Non c’è più tempo per i festeggiamenti sulla Life Support che è da poco entrata nel porto di Vibo Valentia. E’ la notte di venerdì 29 novembre, e una delle bambine siriane tiene la manina stretta dentro quella del nonno, non sa cosa sta per accadere ma sente, capisce la tensione che c’è nell’aria. È il momento dello sbarco, dell’addio o dell’arrivederci, “Inshallah!” come dicono i sopravvissuti a bordo, “se Dio vuole”. L’inizio di una nuova vita e la fine di una parentesi, quella del passaggio attraverso la rinascita.

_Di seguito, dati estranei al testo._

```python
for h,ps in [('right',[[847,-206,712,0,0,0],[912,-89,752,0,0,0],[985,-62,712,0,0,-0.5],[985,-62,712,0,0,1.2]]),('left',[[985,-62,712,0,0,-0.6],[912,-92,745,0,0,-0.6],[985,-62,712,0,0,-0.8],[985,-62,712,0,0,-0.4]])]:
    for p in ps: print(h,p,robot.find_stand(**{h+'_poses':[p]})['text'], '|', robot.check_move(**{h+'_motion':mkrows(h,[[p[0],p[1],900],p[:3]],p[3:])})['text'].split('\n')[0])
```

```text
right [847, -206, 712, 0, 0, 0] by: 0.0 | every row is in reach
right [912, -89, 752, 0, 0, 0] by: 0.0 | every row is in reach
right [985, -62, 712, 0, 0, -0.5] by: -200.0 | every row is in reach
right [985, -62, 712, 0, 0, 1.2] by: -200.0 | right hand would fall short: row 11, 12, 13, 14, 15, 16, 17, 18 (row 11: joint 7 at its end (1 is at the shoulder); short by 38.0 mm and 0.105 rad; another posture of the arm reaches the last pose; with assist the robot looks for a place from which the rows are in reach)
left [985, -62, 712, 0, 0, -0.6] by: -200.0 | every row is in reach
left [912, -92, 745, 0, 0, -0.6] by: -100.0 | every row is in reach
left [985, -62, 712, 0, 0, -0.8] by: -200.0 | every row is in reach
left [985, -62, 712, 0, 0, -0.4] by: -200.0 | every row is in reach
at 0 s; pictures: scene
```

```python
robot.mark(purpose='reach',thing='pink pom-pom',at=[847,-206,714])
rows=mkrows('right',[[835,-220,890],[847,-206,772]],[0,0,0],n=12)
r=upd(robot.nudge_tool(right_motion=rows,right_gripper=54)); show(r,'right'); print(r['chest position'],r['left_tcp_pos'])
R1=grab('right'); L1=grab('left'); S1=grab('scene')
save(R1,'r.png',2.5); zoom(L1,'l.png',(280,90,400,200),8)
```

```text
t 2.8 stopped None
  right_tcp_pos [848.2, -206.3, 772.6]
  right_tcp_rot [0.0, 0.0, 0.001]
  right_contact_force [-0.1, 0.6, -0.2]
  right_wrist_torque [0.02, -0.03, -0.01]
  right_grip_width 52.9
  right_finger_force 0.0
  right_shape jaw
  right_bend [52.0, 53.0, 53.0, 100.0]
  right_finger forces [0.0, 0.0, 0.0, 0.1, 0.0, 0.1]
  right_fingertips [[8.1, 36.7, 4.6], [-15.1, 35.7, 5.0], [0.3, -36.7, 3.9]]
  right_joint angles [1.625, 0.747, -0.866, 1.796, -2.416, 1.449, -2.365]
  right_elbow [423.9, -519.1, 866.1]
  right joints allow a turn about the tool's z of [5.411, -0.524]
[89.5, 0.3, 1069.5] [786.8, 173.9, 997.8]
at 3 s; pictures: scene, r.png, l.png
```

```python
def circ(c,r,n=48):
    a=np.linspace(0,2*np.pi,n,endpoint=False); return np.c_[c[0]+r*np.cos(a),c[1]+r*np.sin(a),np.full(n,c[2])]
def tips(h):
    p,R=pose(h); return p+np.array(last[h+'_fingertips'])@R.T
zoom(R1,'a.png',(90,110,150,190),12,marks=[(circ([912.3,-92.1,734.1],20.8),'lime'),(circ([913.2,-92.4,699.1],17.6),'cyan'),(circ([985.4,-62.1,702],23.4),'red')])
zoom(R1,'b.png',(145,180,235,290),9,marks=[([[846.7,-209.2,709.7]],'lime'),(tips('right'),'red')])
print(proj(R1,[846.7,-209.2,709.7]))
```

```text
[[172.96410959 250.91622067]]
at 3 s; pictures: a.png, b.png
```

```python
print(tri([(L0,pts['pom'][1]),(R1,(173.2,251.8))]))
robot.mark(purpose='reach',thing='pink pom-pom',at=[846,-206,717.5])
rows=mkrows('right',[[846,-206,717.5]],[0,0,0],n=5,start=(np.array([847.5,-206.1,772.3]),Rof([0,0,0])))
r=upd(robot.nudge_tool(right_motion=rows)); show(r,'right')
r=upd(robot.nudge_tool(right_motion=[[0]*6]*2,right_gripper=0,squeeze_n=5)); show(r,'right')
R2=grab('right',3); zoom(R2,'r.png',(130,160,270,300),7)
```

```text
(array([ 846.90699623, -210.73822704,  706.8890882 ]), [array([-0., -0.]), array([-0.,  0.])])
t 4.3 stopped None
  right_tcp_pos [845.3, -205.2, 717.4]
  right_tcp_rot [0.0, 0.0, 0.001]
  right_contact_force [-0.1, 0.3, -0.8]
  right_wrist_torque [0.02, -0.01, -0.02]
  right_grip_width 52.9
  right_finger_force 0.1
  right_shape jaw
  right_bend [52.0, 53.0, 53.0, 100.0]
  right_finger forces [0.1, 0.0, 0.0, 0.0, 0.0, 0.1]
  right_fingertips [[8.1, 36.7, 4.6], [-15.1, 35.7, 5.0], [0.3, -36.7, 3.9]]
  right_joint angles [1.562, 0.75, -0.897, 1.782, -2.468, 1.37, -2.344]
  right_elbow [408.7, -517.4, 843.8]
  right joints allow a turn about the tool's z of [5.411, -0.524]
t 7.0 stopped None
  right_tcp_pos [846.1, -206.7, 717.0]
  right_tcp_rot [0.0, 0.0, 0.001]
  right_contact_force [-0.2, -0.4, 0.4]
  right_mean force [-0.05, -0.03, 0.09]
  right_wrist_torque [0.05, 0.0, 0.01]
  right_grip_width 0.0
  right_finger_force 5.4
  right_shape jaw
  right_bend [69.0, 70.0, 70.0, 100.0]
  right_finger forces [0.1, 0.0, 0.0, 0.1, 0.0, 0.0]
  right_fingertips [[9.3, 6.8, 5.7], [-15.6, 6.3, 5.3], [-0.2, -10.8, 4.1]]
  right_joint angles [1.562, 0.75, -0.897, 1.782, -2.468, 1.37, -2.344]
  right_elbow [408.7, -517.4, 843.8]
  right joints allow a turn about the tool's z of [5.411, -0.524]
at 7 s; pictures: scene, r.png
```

I 75 naufraghi sono seduti nello shelter, lo spazio protetto e coperto della Life Support, dove i sopravvissuti vivono durante il viaggio in mare. Da una parte le famiglie, dall’altro i casi più vulnerabili che hanno bisogno di assistenza medica, poi i minori da soli e infine tutti gli altri.
“Questo è l’inizio di una nuova vita, senza di voi, senza questa nave non ce l’avremmo mai fatta”, dice all’equipaggio Sharmin (nome di fantasia) mentre aspetta il suo turno per scendere dalla Life Support.
Sharmin è fuggito dal Bangladesh dove, come sostiene, la sua vita era in pericolo per motivi politici. “Il Bangladesh sta attraversando un periodo di grande instabilità, io sono andato via circa sei mesi fa quando la situazione era diventata veramente pericolosa. Sono state uccise un sacco di persone nelle strade della mia città, e adesso tutti hanno paura di morire in Pakistan”, ha raccontato l’uomo poco dopo essere salito a bordo della nave di Emergency. Aveva provato ad attraversare il Mediterraneo tre volte prima di essere soccorso dalla Life Support, ma è sempre stato riportato indietro in Libia dove è stato ripetutamente picchiato e torturato. “Ho pagato 2000 dollari per uscire dalla prigione in Libia. Quando vi ho visti arrivare ho pensato che finalmente sarei stato al sicuro. Il Bangladesh non è sicuro, la Libia non è sicura ma questa nave e l’Italia lo sono”, dice, “non so cosa voglio dal futuro ma so che se tornassi nel mio paese, dove si trovano ancora mia moglie e mio figlio di due anni, rischierei la mia vita e metterei in pericolo anche la loro”.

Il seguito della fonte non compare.